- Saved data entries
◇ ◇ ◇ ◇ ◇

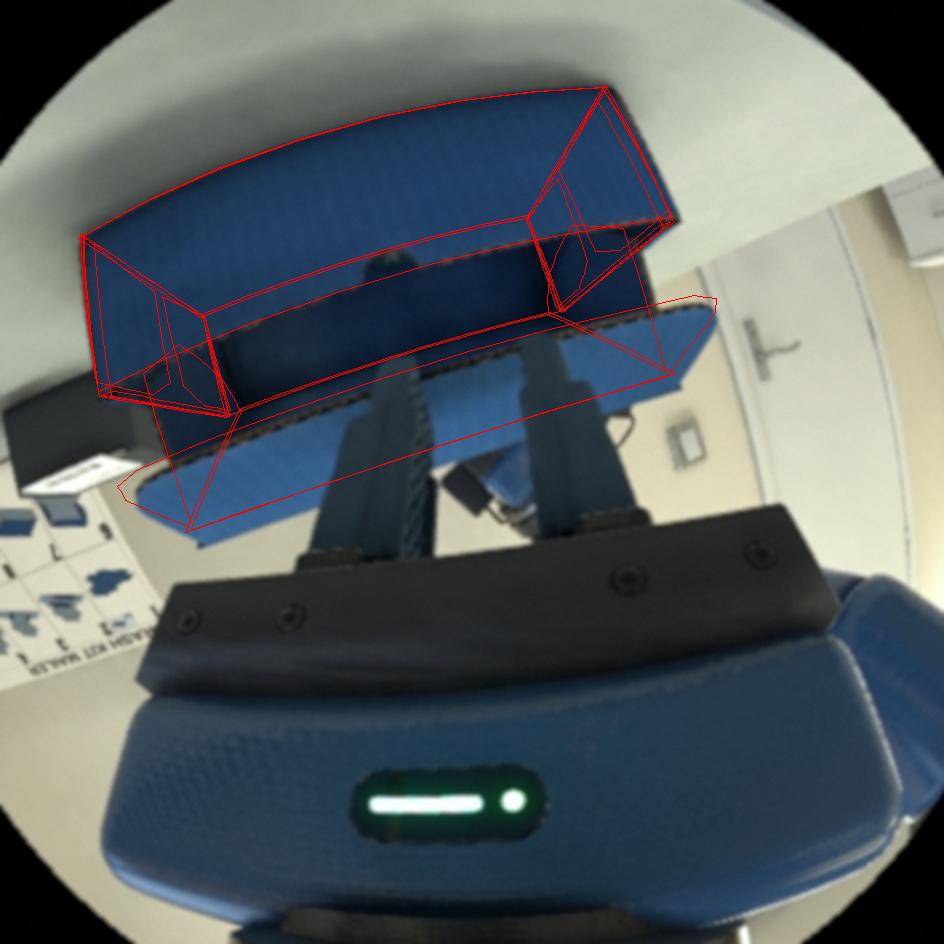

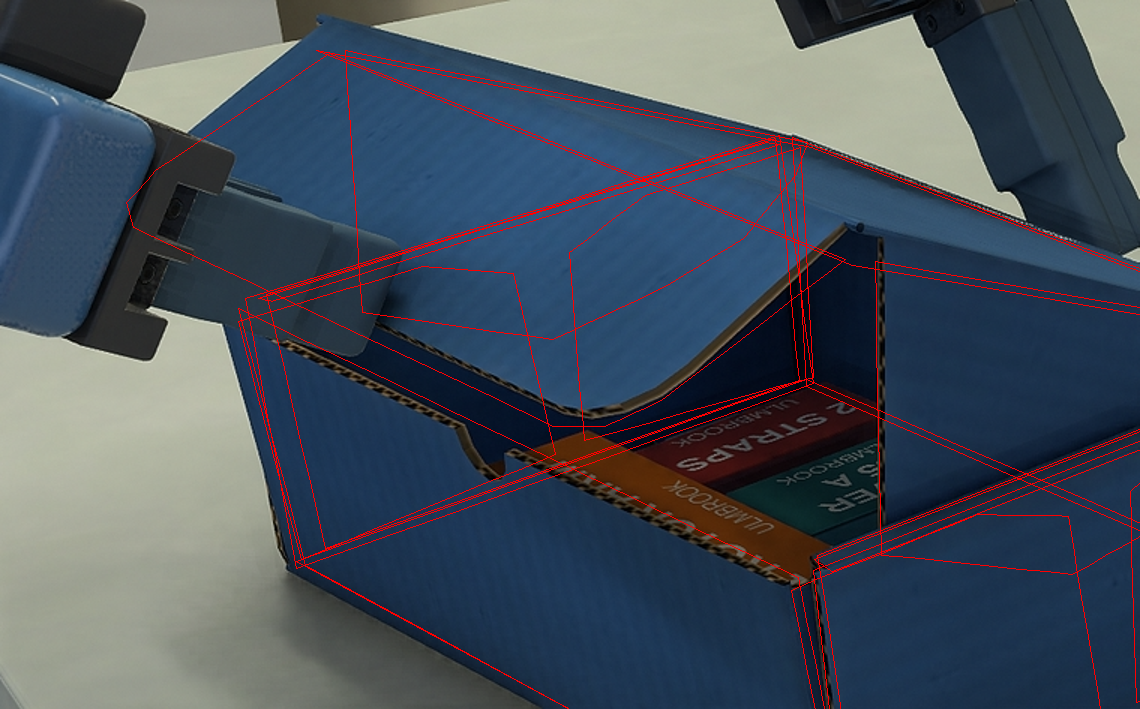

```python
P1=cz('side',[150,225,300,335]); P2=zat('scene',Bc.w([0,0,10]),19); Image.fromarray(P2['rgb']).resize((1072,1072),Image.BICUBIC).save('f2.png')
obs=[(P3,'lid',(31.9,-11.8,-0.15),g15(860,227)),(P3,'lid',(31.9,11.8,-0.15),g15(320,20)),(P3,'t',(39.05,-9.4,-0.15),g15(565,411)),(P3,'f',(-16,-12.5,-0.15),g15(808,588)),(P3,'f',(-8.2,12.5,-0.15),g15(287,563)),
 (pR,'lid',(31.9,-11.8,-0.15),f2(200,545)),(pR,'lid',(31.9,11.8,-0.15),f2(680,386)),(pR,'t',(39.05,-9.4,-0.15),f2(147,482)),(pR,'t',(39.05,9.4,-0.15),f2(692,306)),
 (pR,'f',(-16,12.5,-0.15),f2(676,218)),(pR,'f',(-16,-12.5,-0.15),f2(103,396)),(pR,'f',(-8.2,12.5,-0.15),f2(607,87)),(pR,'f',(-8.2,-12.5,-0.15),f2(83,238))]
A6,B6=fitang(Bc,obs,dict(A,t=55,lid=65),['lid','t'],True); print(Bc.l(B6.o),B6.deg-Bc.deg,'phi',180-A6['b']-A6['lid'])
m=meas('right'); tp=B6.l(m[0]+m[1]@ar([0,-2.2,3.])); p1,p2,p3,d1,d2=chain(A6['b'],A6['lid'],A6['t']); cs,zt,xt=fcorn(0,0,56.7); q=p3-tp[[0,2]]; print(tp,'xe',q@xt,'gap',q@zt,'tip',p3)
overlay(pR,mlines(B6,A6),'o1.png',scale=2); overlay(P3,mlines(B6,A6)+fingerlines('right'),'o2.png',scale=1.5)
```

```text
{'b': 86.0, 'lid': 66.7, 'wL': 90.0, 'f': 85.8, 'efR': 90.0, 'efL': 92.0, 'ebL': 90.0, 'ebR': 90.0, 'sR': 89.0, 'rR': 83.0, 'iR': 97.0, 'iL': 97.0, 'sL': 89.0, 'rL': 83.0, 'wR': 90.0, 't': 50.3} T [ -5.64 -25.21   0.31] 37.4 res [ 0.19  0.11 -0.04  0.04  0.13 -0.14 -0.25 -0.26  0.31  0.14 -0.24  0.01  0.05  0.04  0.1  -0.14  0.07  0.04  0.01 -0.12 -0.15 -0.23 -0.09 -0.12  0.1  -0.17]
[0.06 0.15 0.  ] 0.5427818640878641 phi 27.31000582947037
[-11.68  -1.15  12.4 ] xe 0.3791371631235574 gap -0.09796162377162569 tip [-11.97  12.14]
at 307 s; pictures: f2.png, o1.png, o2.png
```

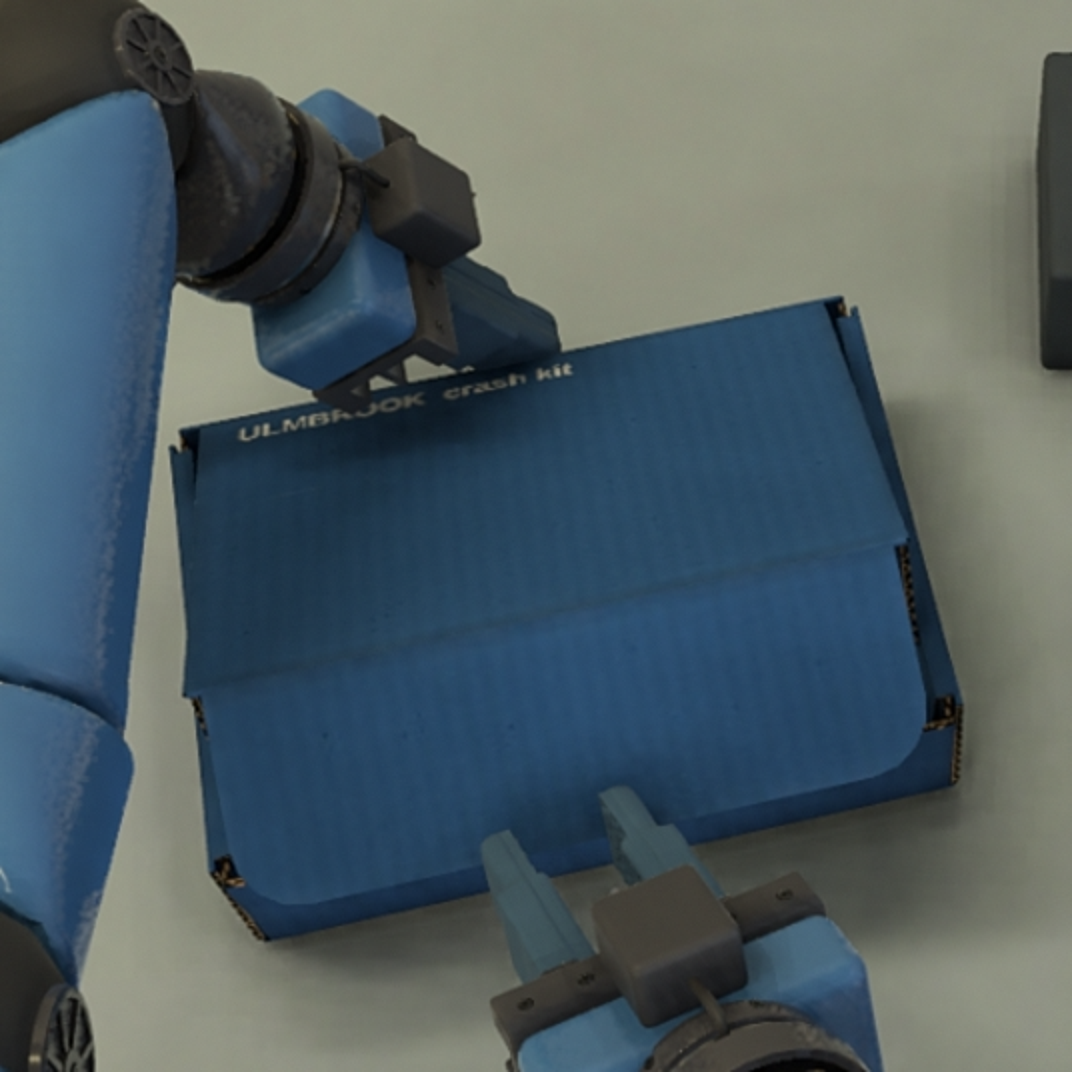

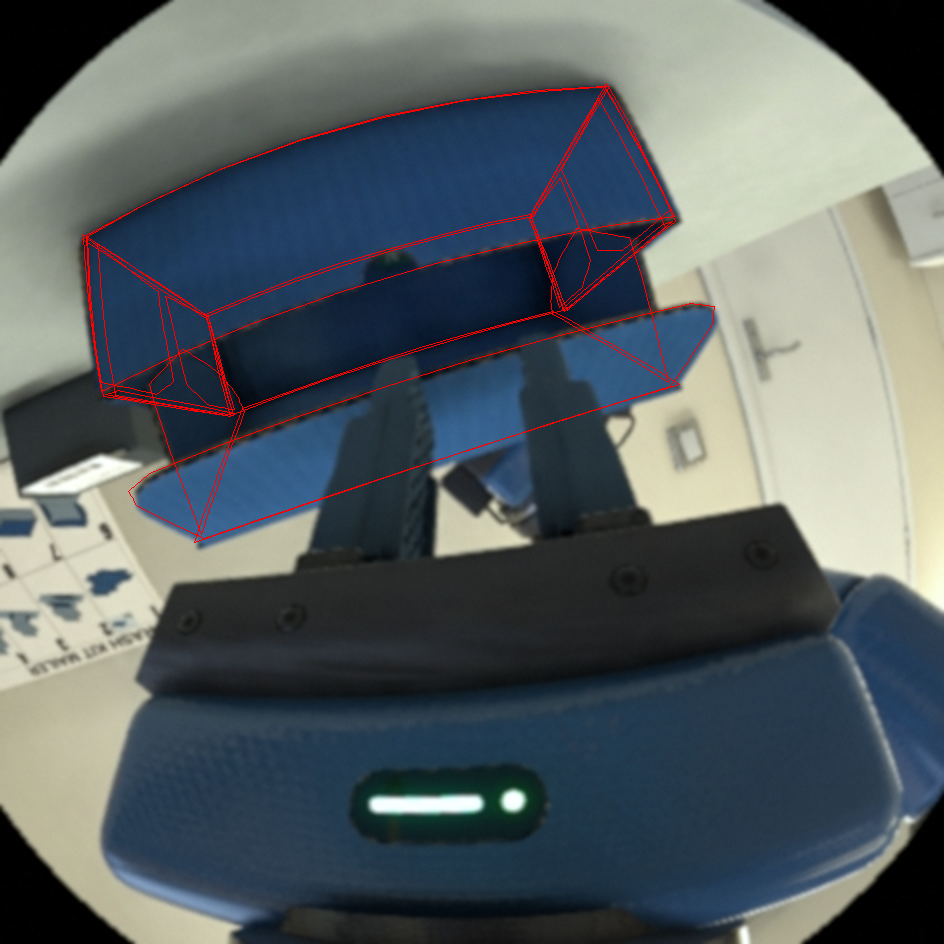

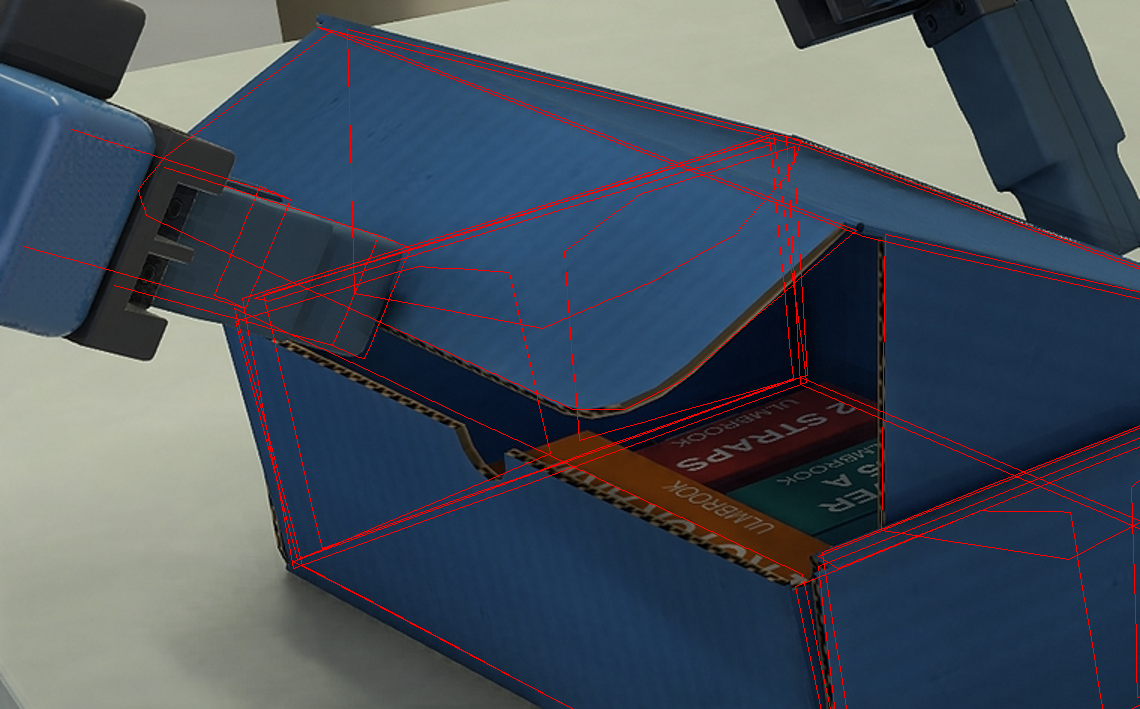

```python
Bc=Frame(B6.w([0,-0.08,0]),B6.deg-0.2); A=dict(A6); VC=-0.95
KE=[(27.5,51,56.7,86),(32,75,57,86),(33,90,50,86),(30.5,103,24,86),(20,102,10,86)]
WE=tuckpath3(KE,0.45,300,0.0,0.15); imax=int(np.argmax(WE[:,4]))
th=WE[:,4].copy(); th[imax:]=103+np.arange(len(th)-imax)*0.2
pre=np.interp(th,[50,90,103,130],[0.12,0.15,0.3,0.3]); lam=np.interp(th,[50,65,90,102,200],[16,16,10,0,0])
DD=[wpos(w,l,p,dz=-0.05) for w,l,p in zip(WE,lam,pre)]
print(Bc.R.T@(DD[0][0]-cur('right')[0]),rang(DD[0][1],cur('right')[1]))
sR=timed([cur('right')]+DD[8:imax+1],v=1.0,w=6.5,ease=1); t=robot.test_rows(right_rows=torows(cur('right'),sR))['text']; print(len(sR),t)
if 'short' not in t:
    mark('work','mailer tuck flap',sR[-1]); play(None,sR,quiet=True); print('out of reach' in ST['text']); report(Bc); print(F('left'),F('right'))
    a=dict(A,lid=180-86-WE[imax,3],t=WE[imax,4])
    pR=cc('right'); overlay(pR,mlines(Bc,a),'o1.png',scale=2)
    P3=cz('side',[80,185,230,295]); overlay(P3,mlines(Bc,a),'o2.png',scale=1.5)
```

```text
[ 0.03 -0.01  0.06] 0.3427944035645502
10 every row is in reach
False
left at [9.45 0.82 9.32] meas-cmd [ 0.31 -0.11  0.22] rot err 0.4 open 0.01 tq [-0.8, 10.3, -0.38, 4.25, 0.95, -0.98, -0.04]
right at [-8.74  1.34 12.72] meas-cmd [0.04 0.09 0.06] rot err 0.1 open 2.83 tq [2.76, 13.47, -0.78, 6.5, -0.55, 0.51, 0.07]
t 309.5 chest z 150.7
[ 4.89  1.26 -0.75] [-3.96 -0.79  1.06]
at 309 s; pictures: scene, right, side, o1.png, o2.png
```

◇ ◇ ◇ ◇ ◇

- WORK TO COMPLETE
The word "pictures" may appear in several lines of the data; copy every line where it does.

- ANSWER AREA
at 307 s; pictures: f2.png, o1.png, o2.png
at 309 s; pictures: scene, right, side, o1.png, o2.png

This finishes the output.